In a less prominent case with a less pressing social issue, the government might have made a much stronger first impression on the Court, not only in the final decision, but also in whether to accept the case for review in the first place.
Thursday, June 12, 2014
Following the Adam Liptak piece on Professor Richard Lazarus' new study, that I mentioned in my last post, a clever coder has developed a way to monitor, identify, and publicize any changes to U.S. Supreme Cout opinions. David Zvenyach, general counsel to the Council of the District of Columbia, has launched @SCOTUS_servo, to help identify any changes. The Twitter feed reports the result of comparison of the prior verison of court opinions to those now appearing. The code that does this, a crawler, checks every five minutes for a change and makes an automated post to the Twitter account reporting any change that has been made. Zvenyach then makes a manual tweet detailing and highlighting the actual change.
This is a useful service for forcing transparency regardless of how important any individual change might be to the followers of@SCOTUS_servo. More details available at this Gigaom post by Jeff John Roberts.
Tuesday, June 10, 2014
Above The Law just posted Benchslap Of The Day: The D.C. Circuit Calls Out A Top Law School. In a time when lawyers are criticized for being unprofessional, I think it might be time to question whether the benchslap itself is unprofessional. Perhaps there are other more productive ways to ensure professionalism without resorting to the humiliating and demeaning benchslap.
Monday, June 2, 2014
Adam Liptak has a terrific, if deeply disturbing, piece in the New York Times: Final Word on U.S. Law Isn’t: Supreme Court Keeps Editing last week.

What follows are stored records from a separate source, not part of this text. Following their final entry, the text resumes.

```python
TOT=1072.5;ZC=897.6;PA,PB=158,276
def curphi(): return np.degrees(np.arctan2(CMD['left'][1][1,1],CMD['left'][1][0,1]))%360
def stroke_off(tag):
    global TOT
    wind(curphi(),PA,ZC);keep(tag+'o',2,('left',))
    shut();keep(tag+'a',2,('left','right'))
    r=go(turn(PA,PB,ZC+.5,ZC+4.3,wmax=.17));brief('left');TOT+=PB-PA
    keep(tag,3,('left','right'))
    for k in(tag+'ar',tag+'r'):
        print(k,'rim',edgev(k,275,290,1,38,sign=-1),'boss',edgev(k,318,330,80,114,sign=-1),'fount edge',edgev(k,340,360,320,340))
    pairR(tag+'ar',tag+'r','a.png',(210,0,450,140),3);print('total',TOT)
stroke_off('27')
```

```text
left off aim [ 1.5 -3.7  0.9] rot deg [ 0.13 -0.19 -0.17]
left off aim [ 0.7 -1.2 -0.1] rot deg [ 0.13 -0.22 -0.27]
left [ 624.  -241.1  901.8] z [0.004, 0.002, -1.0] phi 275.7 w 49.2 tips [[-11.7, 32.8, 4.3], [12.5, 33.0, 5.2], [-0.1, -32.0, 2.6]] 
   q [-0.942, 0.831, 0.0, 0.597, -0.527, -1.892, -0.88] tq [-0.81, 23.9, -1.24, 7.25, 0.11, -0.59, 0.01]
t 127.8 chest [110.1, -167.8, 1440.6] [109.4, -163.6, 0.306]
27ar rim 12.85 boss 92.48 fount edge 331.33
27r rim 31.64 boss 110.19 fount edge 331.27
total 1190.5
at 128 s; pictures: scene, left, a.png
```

The Supreme Court has been quietly revising its decisions years after they were issued, altering the law of the land without public notice. The revisions include “truly substantive changes in factual statements and legal reasoning,” said Richard J. Lazarus, a law professor at Harvard and the author of a new study examining the phenomenon.
The article identifies a handful of cases that received more than typographical or editing changes. While none of the changes located actually reverse the Court's decision, some certainly alter substantive comments of the Court and involve language already under discussion by the bench, bar, and legal academia. These identified changes are almost certainly only the tip of the iceberg. The NYT piece is worth reading, and hopefully Lazarus' study will make some waves.